Mais les extrêmes droites entretiennent ce ressentiment en désignant des boucs émissaires. Car elles ont besoin que le malheur s’étende : elles en vivent, elles s’en nourrissent. Il leur faut toujours plus de divisions, de fragmentation de la société, de repli sur un passé largement mythifié et une identité nationale fantasmée, d’enfermement dans les murs et les centres de rétention, de frontières barbelées, de rejet de l’autre.
Or, plus on divise, plus on affaiblit. Plus on dresse les travailleurs contre les chômeurs vilipendés comme «assistés», les agriculteurs contre les défenseurs du climat, les Français contre les étrangers, les centres-villes contre les banlieues, les «Parisiens» contre «la terre qui ne ment pas», les «vieux» contre les «jeunes», et plus on aggrave injustices, inégalités, préjugés et discriminations. Et au bout du compte tous et toutes y perdent… sauf les nostalgiques d’un pouvoir autoritaire derrière qui toute la société marcherait au pas.
Il est grand temps d’ouvrir les yeux
La propagande de l’extrême droite et de celles et ceux qui courent après elle, masque le monde réel.
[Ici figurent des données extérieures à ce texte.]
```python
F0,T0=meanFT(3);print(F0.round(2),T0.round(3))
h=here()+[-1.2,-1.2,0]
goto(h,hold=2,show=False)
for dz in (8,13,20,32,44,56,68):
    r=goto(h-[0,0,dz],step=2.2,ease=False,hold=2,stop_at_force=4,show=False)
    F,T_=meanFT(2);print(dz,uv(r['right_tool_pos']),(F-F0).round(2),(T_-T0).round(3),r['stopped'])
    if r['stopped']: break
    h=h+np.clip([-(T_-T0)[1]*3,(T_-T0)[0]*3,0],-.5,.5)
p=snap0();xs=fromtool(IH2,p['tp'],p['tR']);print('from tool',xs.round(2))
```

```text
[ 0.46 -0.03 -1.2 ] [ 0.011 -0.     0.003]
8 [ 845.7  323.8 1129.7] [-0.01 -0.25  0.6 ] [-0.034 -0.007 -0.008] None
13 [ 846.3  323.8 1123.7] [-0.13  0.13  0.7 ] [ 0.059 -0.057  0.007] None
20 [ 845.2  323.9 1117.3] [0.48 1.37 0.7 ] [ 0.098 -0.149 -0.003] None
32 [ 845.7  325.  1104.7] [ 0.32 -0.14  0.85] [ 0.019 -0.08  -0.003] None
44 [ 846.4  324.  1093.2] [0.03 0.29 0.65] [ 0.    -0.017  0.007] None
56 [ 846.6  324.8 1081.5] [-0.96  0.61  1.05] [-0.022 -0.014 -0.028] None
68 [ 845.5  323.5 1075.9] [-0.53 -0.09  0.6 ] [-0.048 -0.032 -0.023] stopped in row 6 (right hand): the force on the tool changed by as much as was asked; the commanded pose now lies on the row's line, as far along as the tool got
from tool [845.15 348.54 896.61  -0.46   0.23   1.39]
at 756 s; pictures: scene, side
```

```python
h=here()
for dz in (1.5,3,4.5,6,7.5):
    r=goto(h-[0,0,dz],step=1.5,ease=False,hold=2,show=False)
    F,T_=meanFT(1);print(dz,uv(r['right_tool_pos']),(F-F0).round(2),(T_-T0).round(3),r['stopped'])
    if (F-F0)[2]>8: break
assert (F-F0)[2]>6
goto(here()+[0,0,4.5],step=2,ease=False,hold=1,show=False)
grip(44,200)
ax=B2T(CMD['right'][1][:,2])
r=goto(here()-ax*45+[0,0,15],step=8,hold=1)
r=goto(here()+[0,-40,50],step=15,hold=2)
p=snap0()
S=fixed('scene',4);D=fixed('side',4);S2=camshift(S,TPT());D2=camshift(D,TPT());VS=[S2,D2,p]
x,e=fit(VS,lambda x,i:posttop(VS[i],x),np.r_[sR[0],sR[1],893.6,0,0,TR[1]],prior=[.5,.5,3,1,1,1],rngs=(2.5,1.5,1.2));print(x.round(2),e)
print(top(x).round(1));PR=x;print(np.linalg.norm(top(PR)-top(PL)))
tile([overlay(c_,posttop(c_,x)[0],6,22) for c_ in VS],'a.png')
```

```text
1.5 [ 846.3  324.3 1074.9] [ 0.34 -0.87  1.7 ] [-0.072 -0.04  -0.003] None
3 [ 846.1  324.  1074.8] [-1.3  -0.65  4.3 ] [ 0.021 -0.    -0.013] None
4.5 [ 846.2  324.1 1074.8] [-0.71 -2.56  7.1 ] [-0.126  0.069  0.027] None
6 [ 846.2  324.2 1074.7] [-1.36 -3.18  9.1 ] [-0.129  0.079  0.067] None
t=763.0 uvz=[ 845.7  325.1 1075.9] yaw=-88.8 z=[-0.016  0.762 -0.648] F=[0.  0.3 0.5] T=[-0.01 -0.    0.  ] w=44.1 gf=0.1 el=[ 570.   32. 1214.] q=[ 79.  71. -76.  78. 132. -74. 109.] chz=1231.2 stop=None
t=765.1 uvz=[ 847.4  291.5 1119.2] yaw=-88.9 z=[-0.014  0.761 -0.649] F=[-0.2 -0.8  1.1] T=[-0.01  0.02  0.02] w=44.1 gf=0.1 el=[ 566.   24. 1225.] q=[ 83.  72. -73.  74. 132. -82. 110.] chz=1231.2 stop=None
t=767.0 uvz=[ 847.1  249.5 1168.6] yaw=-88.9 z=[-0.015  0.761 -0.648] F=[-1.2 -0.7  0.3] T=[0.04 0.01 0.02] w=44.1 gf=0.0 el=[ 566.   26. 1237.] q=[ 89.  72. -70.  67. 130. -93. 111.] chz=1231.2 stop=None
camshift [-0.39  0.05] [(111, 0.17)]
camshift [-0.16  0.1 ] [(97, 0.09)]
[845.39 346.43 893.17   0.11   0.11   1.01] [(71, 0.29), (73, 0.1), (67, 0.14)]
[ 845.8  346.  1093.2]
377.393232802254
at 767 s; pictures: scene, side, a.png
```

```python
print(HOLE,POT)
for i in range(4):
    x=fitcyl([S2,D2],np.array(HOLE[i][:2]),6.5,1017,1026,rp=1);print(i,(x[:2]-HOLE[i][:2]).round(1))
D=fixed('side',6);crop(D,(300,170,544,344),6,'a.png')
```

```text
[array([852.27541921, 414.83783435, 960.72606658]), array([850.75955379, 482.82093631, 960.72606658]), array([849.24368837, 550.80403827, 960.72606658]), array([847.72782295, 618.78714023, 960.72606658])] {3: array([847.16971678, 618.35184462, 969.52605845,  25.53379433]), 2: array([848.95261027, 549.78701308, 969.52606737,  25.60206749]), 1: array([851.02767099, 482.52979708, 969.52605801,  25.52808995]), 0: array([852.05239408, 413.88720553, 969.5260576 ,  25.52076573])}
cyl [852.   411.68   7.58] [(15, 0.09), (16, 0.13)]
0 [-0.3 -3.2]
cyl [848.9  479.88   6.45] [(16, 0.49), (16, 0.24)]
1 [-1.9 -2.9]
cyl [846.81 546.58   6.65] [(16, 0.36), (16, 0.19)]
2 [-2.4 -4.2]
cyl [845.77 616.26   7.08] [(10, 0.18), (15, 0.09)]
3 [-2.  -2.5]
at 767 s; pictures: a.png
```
Depuis des décennies, ce qui menace la démocratie et le vivre-ensemble, dans notre pays comme dans beaucoup d’autres, c’est le recul massif de l’égalité, des solidarités, de l’accès aux droits et de la protection des plus fragiles. C’est le culte du tout marchand, du tout privé, du tout payant, avec toujours plus de personnes, de groupes sociaux et de territoires précarisés, abandonnés, voire méprisés.
Ce ne sont pas les personnes étrangères qui ont fait exploser inégalités et discriminations. Ce ne sont pas les écologistes qui ont ruiné tant de paysans endettés et pressurés par les industries agro-alimentaires. Ce ne sont pas les «jeunes des quartiers» qui ont construit, abandonné, puis laissé se dégrader les quartiers populaires où se concentrent depuis si longtemps misère, chômage et précarité. Ce ne sont pas les militants syndicaux qui ont fermé les usines ou dégradé les services publics.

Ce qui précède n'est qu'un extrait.